I've encountered this Knockout code and I'm confused about what the below code is performing:
<!-- ko if: $parent.name == name -->
<a data-bind='text: name'></a>
<!-- /ko -->
Shouldn't this code be interpreted as a comment?
Reading the documentation:
http://knockoutjs.com/documentation/custom-bindings-for-virtual-elements.html
this looks like a custom binding?
Knockout. js defines an important role when we want to detect and respond to changes on one object, we uses the observable. An observable is useful in various scenarios where we are displaying or editing multiple values and require repeated sections of the UI to appear and disappear as items are inserted and deleted.
The $data variable is a built-in variable used to refer to the current object being bound. In the example this is the one of the elements in the viewModel.
KO is able to create a two-way binding if you use value to link a form element to an Observable property, so that the changes between them are exchanged among them. If you refer a simple property on ViewModel, KO will set the form element's initial state to property value.

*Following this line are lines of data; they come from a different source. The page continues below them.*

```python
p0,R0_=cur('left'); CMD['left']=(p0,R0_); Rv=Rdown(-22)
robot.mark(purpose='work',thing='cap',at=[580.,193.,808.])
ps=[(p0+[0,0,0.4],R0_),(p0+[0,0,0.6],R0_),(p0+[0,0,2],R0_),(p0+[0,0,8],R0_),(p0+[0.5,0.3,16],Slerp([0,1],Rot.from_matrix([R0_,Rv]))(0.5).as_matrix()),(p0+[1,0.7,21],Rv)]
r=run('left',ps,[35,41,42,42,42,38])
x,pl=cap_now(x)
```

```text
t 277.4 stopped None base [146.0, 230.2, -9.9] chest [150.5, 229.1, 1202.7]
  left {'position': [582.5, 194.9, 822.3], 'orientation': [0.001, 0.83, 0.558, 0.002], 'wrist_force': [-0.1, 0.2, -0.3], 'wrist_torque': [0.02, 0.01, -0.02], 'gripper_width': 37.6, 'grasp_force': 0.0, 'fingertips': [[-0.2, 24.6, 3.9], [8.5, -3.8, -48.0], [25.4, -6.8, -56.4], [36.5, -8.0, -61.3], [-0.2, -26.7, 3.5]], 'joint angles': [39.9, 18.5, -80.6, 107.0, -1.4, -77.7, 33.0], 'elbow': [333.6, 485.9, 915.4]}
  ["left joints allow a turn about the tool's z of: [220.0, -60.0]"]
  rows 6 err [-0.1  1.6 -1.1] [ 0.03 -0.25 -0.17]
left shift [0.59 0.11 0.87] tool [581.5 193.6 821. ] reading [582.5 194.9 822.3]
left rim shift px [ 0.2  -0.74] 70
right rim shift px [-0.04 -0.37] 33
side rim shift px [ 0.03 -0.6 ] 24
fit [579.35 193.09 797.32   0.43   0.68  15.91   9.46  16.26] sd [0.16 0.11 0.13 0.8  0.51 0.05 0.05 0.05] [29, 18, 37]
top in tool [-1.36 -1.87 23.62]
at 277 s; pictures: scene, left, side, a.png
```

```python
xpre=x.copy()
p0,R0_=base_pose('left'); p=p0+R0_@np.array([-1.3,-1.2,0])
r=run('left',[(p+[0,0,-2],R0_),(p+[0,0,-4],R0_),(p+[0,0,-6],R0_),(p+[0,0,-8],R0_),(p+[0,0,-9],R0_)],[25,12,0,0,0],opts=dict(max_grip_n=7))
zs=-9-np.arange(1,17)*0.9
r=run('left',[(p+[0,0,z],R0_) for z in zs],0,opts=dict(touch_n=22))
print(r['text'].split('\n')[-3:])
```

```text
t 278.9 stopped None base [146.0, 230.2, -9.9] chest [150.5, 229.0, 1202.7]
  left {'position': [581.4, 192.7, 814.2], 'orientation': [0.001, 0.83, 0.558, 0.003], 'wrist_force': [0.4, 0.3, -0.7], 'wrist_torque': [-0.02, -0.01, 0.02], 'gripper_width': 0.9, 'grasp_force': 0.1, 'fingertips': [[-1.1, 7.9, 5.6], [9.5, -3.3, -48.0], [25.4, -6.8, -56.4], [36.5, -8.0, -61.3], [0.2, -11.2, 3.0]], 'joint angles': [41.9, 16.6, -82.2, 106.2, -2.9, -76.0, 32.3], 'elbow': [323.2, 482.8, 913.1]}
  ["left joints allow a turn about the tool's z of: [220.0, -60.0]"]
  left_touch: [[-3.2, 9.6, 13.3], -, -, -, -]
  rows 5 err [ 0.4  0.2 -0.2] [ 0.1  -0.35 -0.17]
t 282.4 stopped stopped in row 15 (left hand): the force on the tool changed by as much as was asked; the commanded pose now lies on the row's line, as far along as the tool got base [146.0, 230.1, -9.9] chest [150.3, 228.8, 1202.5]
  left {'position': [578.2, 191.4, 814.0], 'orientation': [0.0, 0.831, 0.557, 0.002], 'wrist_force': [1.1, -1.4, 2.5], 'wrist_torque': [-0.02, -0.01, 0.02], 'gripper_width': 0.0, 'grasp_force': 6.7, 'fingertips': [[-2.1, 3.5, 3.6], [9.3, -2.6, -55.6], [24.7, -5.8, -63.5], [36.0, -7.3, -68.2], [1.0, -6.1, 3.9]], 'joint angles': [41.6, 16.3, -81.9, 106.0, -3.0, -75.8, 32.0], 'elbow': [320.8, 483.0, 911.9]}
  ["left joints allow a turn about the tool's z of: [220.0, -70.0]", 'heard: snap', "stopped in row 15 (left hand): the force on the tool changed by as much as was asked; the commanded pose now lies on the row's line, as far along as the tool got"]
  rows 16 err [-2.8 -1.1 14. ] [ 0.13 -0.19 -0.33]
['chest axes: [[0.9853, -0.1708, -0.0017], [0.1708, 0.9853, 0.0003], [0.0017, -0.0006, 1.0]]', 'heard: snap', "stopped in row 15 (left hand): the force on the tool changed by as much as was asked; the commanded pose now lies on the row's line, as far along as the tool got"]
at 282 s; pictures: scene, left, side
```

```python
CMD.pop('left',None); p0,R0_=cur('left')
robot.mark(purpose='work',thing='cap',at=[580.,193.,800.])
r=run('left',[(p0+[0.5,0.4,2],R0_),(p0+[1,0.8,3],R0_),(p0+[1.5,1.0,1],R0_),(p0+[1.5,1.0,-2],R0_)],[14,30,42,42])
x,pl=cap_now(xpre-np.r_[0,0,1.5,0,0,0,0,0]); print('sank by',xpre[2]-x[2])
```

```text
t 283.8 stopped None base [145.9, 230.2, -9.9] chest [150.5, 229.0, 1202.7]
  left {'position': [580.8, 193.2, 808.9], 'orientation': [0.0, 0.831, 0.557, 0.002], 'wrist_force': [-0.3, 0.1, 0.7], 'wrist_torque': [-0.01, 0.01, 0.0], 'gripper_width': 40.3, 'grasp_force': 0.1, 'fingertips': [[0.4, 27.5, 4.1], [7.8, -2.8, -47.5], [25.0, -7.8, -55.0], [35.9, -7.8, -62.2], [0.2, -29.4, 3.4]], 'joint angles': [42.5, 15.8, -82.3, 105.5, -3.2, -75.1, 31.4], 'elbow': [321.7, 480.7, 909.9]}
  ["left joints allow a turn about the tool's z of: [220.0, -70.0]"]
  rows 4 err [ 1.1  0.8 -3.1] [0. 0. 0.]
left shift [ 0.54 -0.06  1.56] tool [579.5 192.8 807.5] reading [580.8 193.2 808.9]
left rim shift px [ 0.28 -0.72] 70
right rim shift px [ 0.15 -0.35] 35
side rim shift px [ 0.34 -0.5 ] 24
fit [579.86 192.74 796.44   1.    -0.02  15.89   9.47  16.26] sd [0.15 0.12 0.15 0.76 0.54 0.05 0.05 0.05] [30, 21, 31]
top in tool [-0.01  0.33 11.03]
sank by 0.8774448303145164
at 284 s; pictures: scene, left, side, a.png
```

It's a knockout conditional comment. The HTML inside the comment block is only executed if the code validates to true. Knockout can read and process this comment for you. You don't have to do anything special. Simply supply the conditional and make sure the variables you reference do in fact exist. Then sit back and let knockout do the rest.
It's not a custom binding. What you encountered is what knockout's documentation calls a "Virtual Element", it's a binding applied to a piece of code instead of an element. If you want to conditionally evaluate (i.e. bind to your viewmodel) a part of the DOM you can either put it inside a div with an if
binding or put it inside comments like those.
HTML comments are part of the DOM so there's nothing stopping knockout from retrieving and interpreting them.